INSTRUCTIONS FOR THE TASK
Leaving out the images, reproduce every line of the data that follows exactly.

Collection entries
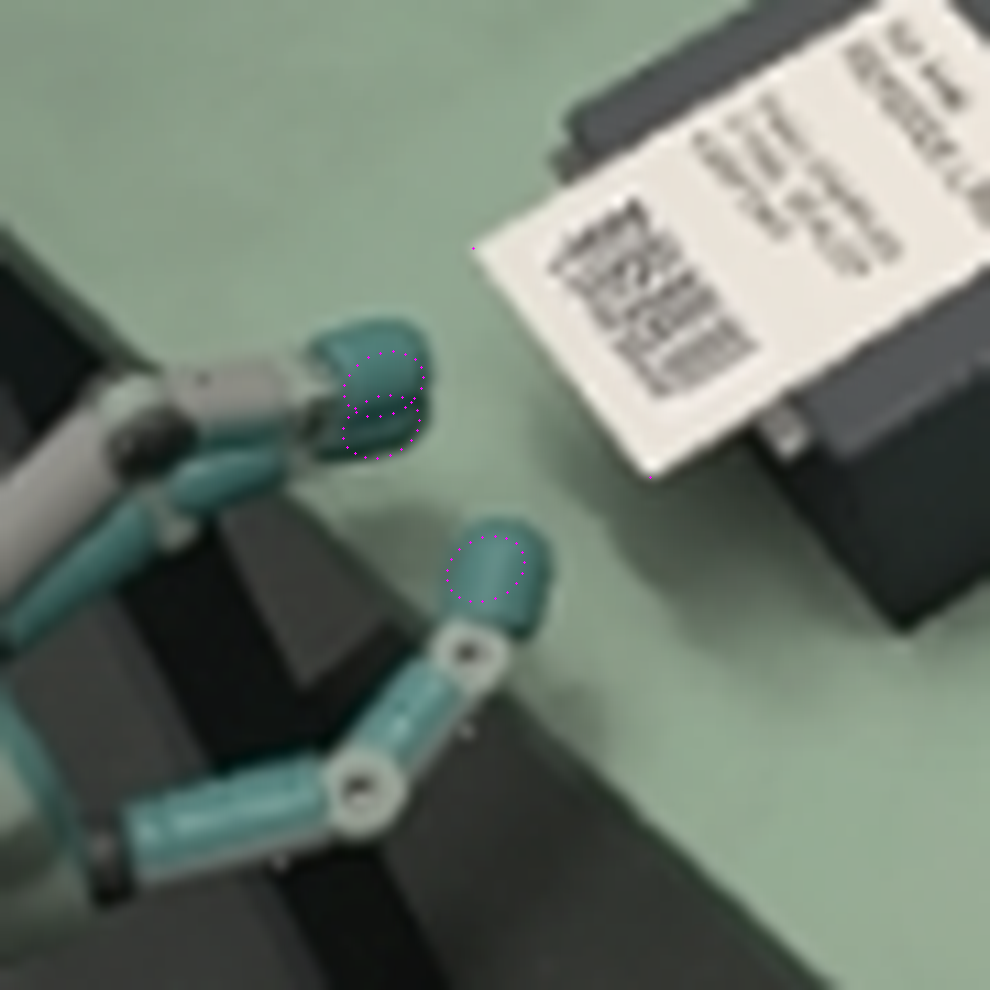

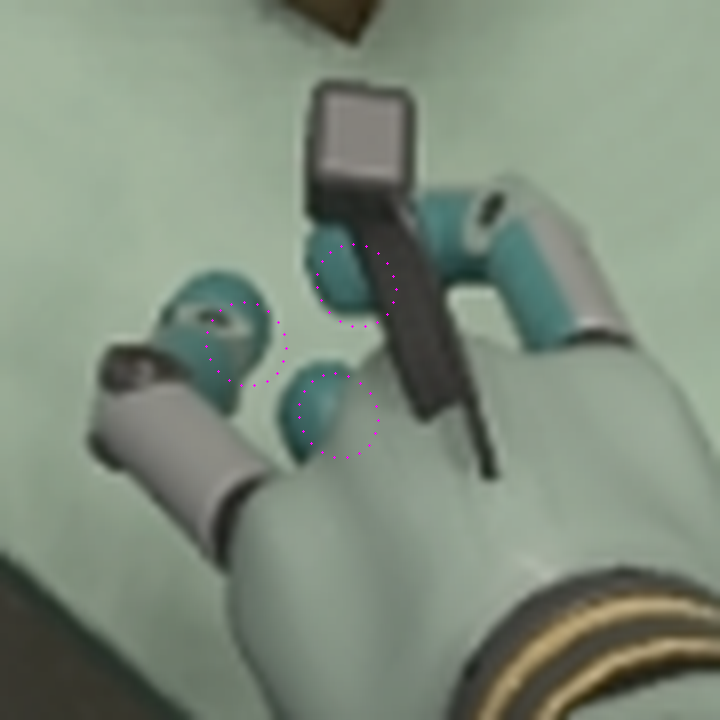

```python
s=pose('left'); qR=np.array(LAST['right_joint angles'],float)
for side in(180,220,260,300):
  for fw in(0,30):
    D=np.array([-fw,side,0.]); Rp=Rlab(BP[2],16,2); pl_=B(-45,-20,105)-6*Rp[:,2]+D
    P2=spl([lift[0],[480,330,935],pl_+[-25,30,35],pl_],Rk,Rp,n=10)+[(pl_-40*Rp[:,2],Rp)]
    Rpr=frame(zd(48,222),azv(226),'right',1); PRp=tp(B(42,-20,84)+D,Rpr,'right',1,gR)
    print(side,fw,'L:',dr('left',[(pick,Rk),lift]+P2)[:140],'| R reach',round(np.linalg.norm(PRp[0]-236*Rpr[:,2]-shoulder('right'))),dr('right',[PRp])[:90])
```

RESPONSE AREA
```python
s=pose('left'); qR=np.array(LAST['right_joint angles'],float)
for side in(180,220,260,300):
  for fw in(0,30):
    D=np.array([-fw,side,0.]); Rp=Rlab(BP[2],16,2); pl_=B(-45,-20,105)-6*Rp[:,2]+D
    P2=spl([lift[0],[480,330,935],pl_+[-25,30,35],pl_],Rk,Rp,n=10)+[(pl_-40*Rp[:,2],Rp)]
    Rpr=frame(zd(48,222),azv(226),'right',1); PRp=tp(B(42,-20,84)+D,Rpr,'right',1,gR)
    print(side,fw,'L:',dr('left',[(pick,Rk),lift]+P2)[:140],'| R reach',round(np.linalg.norm(PRp[0]-236*Rpr[:,2]-shoulder('right'))),dr('right',[PRp])[:90])
```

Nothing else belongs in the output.